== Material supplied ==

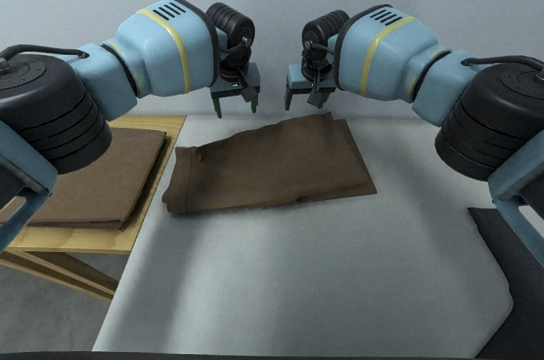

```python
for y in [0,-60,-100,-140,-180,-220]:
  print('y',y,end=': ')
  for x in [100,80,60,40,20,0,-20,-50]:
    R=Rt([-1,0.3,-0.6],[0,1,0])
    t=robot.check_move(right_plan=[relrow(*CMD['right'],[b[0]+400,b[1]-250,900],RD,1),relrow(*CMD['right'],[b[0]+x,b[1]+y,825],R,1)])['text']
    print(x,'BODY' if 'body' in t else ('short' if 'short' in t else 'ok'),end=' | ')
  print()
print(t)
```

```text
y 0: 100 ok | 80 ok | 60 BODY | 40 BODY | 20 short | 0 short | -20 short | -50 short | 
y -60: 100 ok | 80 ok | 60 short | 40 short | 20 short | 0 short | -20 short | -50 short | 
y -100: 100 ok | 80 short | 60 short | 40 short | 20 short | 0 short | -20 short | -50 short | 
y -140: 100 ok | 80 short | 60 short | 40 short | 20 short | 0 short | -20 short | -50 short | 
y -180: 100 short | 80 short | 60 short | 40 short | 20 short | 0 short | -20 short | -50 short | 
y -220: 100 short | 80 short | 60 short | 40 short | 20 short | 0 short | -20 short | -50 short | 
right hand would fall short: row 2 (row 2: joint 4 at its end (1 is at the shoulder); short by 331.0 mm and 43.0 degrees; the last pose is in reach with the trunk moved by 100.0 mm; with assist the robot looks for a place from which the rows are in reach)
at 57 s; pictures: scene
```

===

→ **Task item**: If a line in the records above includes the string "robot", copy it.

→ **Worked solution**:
    t=robot.check_move(right_plan=[relrow(*CMD['right'],[b[0]+400,b[1]-250,900],RD,1),relrow(*CMD['right'],[b[0]+x,b[1]+y,825],R,1)])['text']
right hand would fall short: row 2 (row 2: joint 4 at its end (1 is at the shoulder); short by 331.0 mm and 43.0 degrees; the last pose is in reach with the trunk moved by 100.0 mm; with assist the robot looks for a place from which the rows are in reach)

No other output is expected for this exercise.